興味深い代替案として、SetAppというサービスがあります。これは、一味違うサブスクリプション型のサービスを提供しています。これは、いわば食べ放題のサブスクリプションサービスで、顧客は単一の(定期的な)料金ですべてのアプリにアクセスできます。SetAppの魅力は、顧客が好きなだけアプリを利用できることです。料金は、多くの場合、1つのアプリを直接サブスクリプションするよりもわずかに高いだけです。これが持続可能なビジネスモデルになるのか、それともMoviePassのような過度に楽観的な実験になるのかは、まだ分かりません。(UlyssesはSetAppスイートの一部として提供されるアプリの一つです。)

時代は変わる

スティーブ・ジョブズは「誰も自分の音楽をレンタルしたくない」という有名な言葉を残しています。しかし、時が経ち、Apple MusicやSpotfyなどのサービスがそれを証明しているように、状況は変わりました。ソフトウェアについても多くの人が同じことを言っています。もしかしたら、ソフトウェアも変わりつつあるのかもしれません。

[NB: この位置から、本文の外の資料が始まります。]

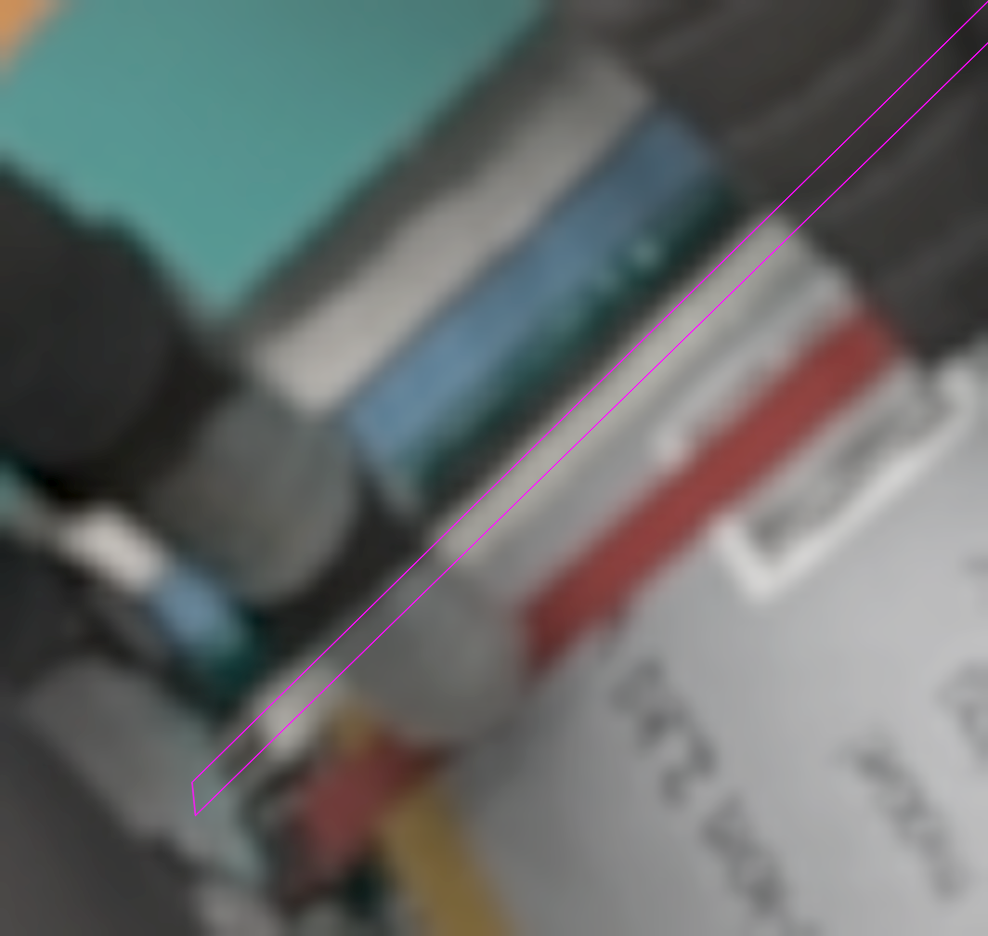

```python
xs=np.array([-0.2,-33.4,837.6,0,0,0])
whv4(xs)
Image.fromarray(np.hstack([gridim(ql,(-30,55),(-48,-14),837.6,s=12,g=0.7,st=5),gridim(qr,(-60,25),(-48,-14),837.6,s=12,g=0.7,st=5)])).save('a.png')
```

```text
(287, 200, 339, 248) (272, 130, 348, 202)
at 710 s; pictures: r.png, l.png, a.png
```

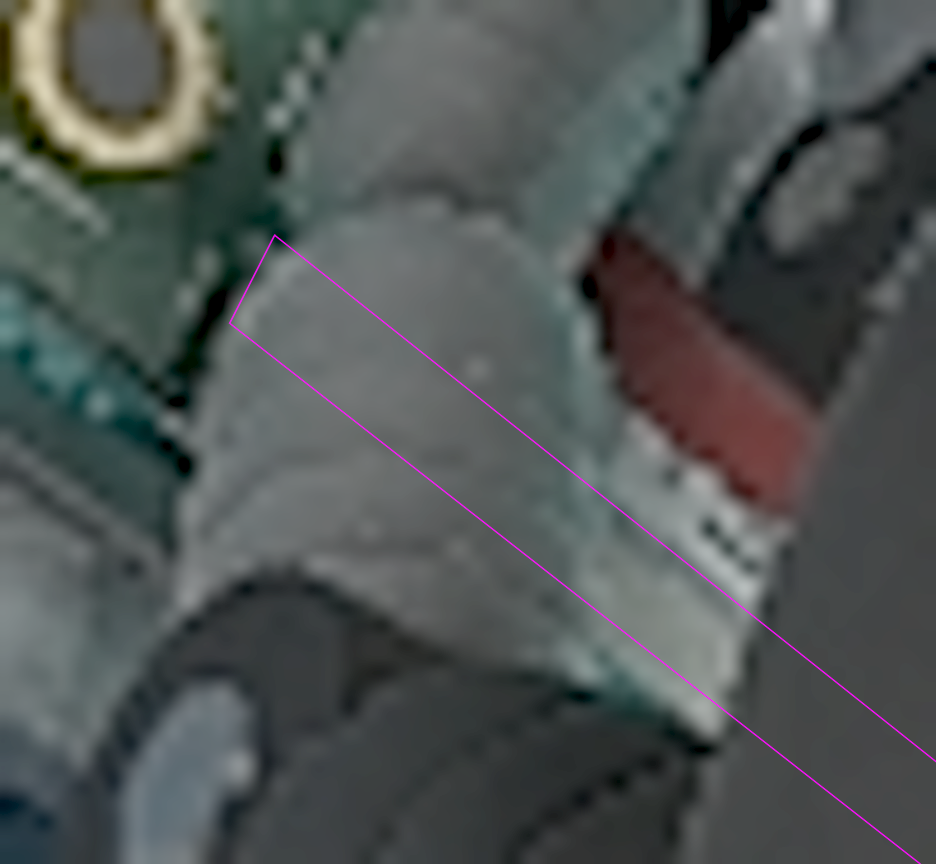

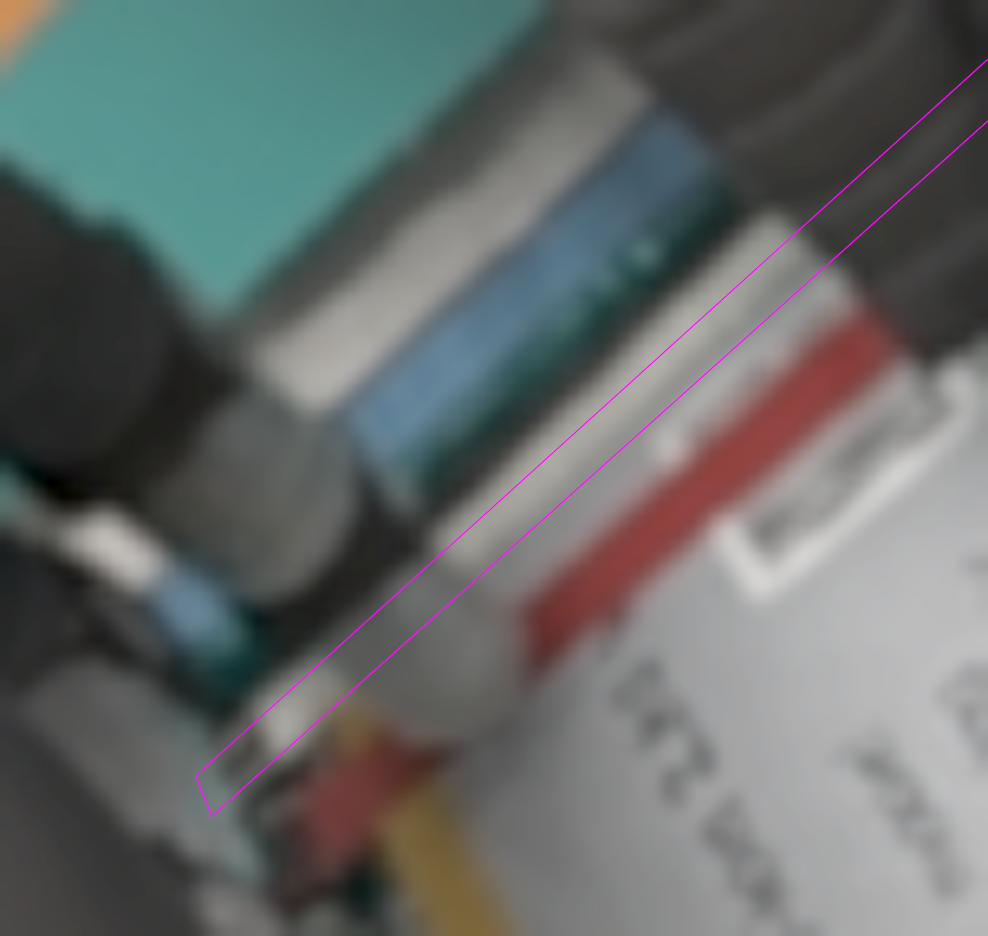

トムソン氏は、これは音楽やアプリだけに限らない現象だと指摘する。「音楽やアプリはゼロに向かっている」と同氏は同意するが、「ほとんどのメディアの認識価値はゼロになっているので、これは App Store だけに限ったことではない」と付け加えた。

開発者がアプリの開発、保守、改善に資金を投じられない状況は誰も望んでいません。しかし、価格を上げることが必ずしも収益の増加につながるわけではありません。アプリの価格を2倍に上げても顧客の半分以上を失った場合、開始時よりも状況は悪化します。逆に、価格を半分に下げることで顧客数が3倍に増えれば、優位に立っていると言えるでしょう。

開発者が売上の詳細を開示することに消極的になるのは当然だが、シーレマン氏は、チームはこの移行に満足しており、後戻りするつもりはないと述べた。「サブスクリプションモデルによって、予測可能な収入が得られ、初めて長期的な計画を立てられるようになりました」と彼は述べた。「安定性やパフォーマンスなどにさらに注力できるため、現状は好ましい状況です。」

この実験で何が学ばれるにせよ、それは開発者、顧客、あるいはその両方にとって、いずれにせよ高くつく教訓となる可能性がある。